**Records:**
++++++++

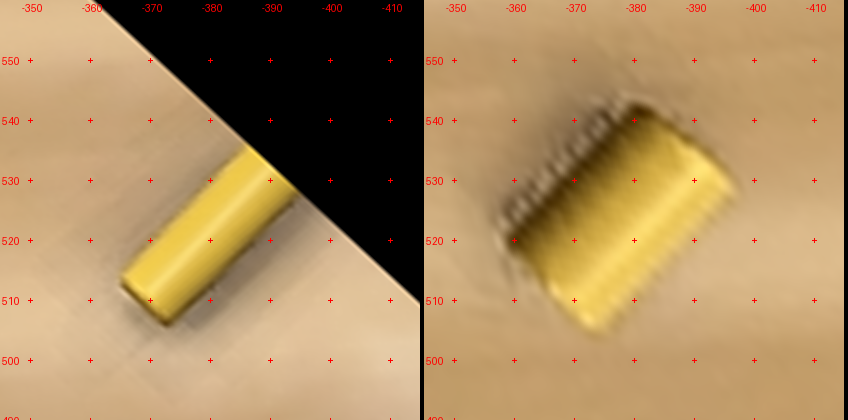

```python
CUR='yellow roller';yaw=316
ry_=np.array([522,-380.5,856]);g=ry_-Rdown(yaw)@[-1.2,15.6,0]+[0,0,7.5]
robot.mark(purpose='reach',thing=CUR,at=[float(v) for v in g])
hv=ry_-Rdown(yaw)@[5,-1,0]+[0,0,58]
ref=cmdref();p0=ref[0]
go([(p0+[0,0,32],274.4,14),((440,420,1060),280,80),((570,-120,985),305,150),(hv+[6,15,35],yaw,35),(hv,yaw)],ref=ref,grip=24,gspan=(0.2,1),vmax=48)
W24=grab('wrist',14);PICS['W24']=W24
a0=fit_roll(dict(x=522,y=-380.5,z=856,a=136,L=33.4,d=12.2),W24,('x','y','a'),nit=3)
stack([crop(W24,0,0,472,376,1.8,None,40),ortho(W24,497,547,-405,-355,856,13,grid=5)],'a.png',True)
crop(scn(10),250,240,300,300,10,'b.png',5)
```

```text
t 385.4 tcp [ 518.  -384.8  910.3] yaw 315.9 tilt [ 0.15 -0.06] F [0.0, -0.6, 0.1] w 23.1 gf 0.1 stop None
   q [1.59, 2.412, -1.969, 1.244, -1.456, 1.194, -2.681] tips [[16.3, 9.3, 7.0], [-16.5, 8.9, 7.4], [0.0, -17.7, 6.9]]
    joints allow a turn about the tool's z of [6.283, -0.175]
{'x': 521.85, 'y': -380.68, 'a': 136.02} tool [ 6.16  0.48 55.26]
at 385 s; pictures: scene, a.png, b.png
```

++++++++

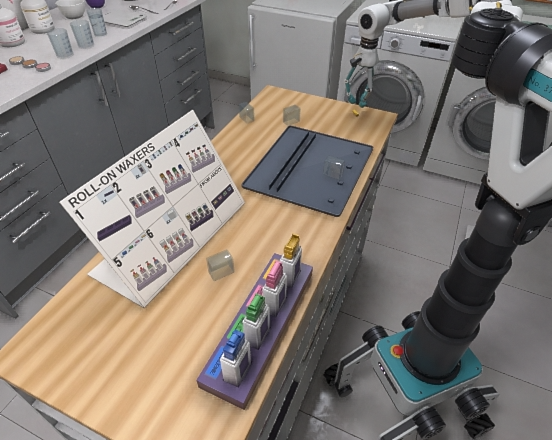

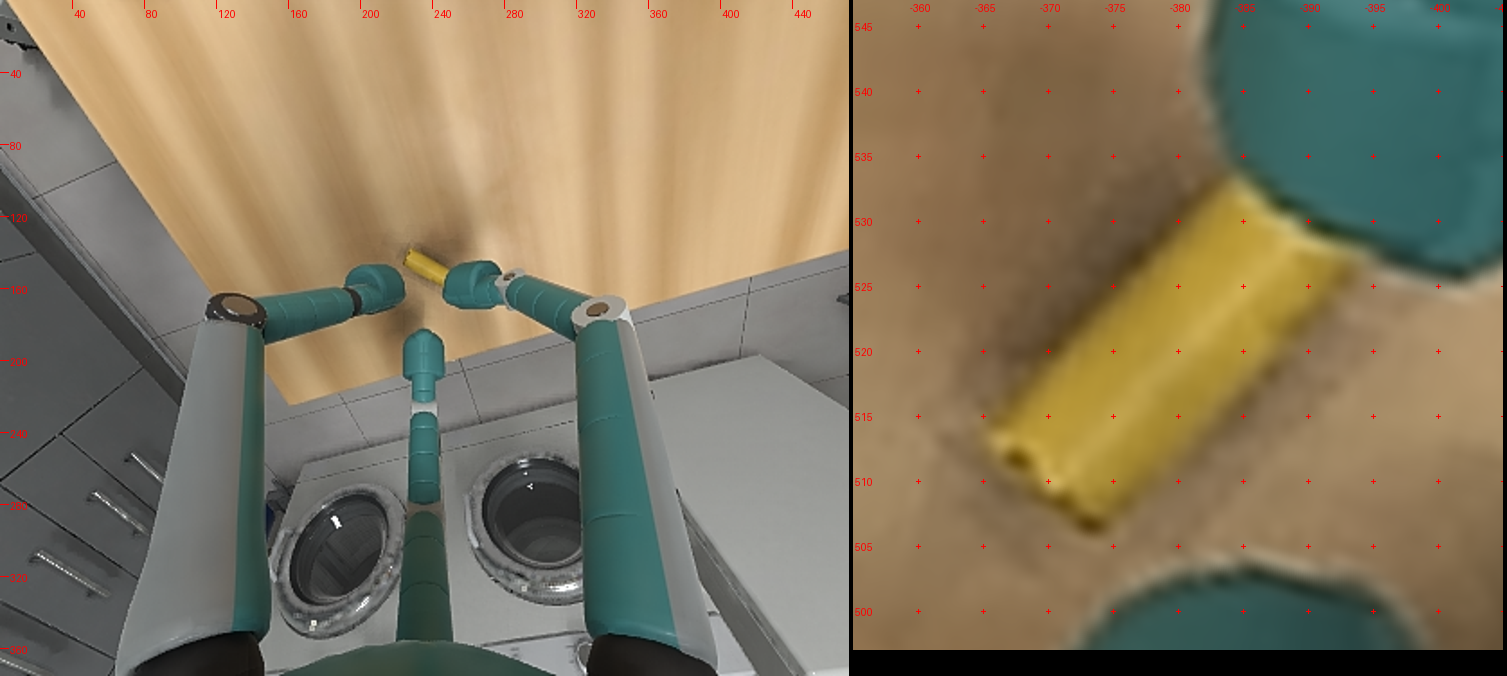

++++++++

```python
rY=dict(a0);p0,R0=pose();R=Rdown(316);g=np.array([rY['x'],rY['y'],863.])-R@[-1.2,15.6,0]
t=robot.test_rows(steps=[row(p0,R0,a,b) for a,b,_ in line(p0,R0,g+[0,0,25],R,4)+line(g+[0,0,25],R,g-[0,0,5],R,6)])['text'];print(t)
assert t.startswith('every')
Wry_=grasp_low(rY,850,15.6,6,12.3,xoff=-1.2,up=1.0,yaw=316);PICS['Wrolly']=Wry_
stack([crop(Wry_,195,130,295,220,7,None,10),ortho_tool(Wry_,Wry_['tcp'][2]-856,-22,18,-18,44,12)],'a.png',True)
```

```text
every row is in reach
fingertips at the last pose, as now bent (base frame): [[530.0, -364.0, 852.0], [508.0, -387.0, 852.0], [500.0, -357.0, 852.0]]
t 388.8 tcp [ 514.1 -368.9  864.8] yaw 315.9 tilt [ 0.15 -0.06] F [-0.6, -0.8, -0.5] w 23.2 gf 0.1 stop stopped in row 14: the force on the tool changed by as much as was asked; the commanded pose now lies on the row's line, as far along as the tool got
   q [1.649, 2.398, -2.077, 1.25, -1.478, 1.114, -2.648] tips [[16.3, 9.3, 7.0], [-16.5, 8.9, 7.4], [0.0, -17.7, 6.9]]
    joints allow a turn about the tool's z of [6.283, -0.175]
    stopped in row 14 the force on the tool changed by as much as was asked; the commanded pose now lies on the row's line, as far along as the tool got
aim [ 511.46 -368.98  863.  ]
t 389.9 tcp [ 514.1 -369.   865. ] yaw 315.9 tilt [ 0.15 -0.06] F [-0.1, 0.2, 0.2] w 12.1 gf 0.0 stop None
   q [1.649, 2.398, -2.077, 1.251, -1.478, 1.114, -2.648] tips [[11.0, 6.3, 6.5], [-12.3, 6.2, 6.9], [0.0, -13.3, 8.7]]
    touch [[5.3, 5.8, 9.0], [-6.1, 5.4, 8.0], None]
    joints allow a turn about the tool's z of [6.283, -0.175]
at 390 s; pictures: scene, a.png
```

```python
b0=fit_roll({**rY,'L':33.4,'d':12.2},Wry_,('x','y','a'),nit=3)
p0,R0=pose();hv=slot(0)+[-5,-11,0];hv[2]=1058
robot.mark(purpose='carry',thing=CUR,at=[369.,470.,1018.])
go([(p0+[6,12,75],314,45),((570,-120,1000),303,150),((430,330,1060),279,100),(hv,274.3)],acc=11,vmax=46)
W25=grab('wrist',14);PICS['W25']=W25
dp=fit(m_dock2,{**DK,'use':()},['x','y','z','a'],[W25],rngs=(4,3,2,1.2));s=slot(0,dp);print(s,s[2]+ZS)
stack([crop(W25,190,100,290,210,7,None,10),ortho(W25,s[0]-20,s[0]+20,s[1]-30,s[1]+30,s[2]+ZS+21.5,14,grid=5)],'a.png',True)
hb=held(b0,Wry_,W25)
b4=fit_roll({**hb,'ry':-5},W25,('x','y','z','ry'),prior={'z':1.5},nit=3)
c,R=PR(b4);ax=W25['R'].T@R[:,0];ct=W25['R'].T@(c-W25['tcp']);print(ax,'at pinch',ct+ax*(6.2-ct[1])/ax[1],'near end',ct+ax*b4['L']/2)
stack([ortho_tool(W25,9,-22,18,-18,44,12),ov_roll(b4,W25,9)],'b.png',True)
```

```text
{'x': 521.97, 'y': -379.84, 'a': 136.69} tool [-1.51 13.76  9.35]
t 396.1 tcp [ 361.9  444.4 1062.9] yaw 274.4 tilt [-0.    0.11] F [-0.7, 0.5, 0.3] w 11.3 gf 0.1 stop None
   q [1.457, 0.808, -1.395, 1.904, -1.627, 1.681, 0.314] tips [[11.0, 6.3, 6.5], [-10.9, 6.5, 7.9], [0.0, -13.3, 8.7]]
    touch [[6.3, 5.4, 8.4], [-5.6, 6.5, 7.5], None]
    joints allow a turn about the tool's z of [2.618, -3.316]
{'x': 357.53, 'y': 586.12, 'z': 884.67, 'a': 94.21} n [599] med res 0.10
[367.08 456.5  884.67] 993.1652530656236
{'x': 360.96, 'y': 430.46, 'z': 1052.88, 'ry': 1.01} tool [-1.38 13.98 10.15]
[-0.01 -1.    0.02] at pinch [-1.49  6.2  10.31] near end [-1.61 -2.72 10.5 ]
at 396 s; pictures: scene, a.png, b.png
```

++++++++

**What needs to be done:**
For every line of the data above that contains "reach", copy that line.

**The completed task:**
robot.mark(purpose='reach',thing=CUR,at=[float(v) for v in g])
every row is in reach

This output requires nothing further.